Her chair remained unoccupied for most of the 40 minute signing session (as did the chair to my left, planned by the place card sign in front of the empty space to be occupied by Steve Martini. I was very fortunate that within those first few minutes to have one fan come up to me and ask to have my book, IDENTITY: LOST, which she had just purchased, signed.

The "Queen of Espionage"
I was ecstatic. A fan bought my book at ThrillerFest in New York City.  Is this really happening to me? It was only one book but I figured one is better than none. I inscribed the book to the new fan, Paula Lanier, who told me she "devours books." I'll never, ever forget her.

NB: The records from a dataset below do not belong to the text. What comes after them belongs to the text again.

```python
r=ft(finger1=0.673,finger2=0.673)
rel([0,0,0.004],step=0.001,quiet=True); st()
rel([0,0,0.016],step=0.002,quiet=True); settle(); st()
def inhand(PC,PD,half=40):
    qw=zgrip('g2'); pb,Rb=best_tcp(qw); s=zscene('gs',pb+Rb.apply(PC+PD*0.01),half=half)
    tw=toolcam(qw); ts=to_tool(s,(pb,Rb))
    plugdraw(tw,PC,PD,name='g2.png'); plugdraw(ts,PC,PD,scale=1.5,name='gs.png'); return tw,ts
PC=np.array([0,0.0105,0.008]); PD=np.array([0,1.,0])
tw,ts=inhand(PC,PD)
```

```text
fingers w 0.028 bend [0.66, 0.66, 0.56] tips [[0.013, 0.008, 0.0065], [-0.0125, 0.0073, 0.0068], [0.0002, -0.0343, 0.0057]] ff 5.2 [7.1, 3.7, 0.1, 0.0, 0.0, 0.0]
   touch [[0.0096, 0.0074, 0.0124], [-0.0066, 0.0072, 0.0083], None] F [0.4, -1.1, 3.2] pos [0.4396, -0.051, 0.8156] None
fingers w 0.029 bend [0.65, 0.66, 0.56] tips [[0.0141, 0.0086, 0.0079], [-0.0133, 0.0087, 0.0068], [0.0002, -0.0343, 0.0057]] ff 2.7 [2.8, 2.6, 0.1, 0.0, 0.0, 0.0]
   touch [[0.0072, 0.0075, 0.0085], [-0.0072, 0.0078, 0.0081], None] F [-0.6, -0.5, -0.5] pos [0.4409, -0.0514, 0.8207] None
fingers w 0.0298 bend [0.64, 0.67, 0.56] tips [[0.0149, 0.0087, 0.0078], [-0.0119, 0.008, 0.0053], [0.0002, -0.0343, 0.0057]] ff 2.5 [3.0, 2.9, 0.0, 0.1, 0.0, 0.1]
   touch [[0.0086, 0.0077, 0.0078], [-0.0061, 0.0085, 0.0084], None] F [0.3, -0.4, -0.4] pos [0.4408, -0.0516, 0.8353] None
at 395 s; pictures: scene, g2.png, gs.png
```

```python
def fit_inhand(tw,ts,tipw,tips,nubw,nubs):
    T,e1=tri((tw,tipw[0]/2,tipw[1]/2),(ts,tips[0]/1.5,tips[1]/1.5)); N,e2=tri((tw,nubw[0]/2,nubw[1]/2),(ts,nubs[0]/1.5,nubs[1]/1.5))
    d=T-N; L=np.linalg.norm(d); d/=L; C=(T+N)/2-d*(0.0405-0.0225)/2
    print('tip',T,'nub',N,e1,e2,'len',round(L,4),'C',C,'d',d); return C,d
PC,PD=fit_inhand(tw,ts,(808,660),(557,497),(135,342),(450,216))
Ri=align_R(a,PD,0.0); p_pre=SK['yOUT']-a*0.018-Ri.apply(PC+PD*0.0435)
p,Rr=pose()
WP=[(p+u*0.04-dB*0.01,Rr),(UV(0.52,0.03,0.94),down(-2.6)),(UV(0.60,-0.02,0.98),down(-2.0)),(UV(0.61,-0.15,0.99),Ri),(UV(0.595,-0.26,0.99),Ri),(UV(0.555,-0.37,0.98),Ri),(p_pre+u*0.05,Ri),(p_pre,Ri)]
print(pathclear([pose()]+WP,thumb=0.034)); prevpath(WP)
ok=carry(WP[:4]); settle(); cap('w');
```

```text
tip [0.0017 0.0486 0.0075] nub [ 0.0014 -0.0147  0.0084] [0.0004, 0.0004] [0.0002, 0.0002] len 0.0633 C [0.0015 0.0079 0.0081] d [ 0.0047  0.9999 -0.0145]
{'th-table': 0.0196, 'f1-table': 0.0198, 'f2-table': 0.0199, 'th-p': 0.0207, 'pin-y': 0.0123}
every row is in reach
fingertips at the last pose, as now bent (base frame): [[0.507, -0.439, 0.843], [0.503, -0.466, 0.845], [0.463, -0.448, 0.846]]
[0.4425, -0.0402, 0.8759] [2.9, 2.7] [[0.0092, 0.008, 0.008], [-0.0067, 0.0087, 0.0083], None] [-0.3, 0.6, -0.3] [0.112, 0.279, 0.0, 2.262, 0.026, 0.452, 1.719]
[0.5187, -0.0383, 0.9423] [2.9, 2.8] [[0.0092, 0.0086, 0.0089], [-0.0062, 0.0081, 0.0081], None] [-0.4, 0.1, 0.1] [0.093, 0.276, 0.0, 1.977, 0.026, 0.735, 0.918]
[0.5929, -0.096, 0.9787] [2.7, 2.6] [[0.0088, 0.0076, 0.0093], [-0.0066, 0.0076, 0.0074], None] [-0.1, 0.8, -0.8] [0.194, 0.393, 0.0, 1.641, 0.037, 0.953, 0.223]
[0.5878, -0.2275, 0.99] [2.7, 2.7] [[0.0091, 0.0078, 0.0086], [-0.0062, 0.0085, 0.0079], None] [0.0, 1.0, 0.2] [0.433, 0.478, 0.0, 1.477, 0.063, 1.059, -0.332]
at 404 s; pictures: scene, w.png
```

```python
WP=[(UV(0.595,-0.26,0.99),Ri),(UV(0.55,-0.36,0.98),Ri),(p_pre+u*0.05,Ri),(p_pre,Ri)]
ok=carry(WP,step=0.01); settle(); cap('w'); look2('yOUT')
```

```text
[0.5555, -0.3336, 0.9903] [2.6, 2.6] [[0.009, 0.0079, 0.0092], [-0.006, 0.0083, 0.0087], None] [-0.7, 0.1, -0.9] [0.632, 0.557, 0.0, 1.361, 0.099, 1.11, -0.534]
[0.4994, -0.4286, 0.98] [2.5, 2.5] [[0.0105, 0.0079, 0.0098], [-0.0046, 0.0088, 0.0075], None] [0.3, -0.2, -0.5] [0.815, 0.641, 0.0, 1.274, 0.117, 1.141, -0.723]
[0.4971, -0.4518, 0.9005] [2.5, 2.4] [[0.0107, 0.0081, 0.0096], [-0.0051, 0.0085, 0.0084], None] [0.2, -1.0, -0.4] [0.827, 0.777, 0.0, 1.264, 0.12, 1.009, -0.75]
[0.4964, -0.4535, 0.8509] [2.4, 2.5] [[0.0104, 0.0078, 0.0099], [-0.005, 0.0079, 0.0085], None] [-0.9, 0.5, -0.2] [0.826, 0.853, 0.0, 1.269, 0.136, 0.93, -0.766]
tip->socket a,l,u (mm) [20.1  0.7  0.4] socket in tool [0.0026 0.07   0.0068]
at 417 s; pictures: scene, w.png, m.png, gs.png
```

The very next moment Gayle Lynds came around the corner, looking for her seat.  I recognized her because, well, after all she is a best-selling author, and, as well, I had befriended her on Facebook a while back and knew her from her profile pic.  I pulled out the chair for her and gushingly said before she could even put her seat in it, "Hi, Gayle. You don't know me but we're Facebook friends."

Talk about stupid is as stupid does.  Forest Gump here couldn't take back his words, wanting to reel them back in like a fishing line that had snapped after losing the proverbial big one. But Gayle was gracious. She asked me my name as she pulled my place card toward her, saying, "Oh yes, Pascal. I know you. Great writer's name."

Did Gayle Lynds actually just say she "knew" me? She was being kind, I know, but it still sounded wonderful, warm, and so gracious.  She may as well have said, "Welcome. Welcome to the family!" That's how good her greeting made me feel. A fellow ThrillerFest author, welcoming me to the gang.

"I just sold a book," I told her. Okay, Forest, you're gonna run out of fishing line. 

"That's fantastic," she replied. "It's 100% more than what I've sold today."

Once again, grace from Gayle while under socially dysfunctional fire from moi.

"So, tell me about your book."

"My book?" I asked.  I felt another line snap. Nice going, Pascal!  Thank God you've got that great writer's name because your ThrillerFest social skills really suck.  "My book?" I began again. "Yeah, well my book is about a boy who is the sole witness to a crime in Chicago's Burnham Park in the late 1970s but the cops and the Cook County States Attorney's Office bungle the case and he's put into witness protection in Arizona.  The book starts thirty years in the future, the witness now a ruthless Maricopa County prosecutor and he crosses paths with the killers once again."

No reply form the Queen of Espionage. My story sucks. What was I thinking?

After her pregnant pause, Gayle speaks.  "Wow! That's a fantastic premise.  I really like that. What's the title?"

"Identity: Lost."

"Great title.  Are you writing a second?"

"Yes, I'm six chapters in."

"Well let me know when you're done with it. I'd like to read it. I'd love to give you a dust jacket blurb."

The "Queen of E" and "Forest"
Okay, this isn't really happening, is it?  Gayle Lynds offers to read my next manuscript, sight unseen?  Even though I'm now a published fiction writer, I can't make up stuff like this.  I've spoken again and again, here within this blog and at every book event I have had to date about the miraculous, serendipitous journey of "coincidences" I have experienced since the day I decided to write a novel.  (Hear that, Oprah?)  Her majesty, Lady O, is right--there is no such thing as coincidence.

Now if she can only figure out how to shorten the Arizona summers. Then she'll be a shoe in to become our first female president. 

Hmmm...maybe I've stumbled upon an idea here for another book. Coincidence?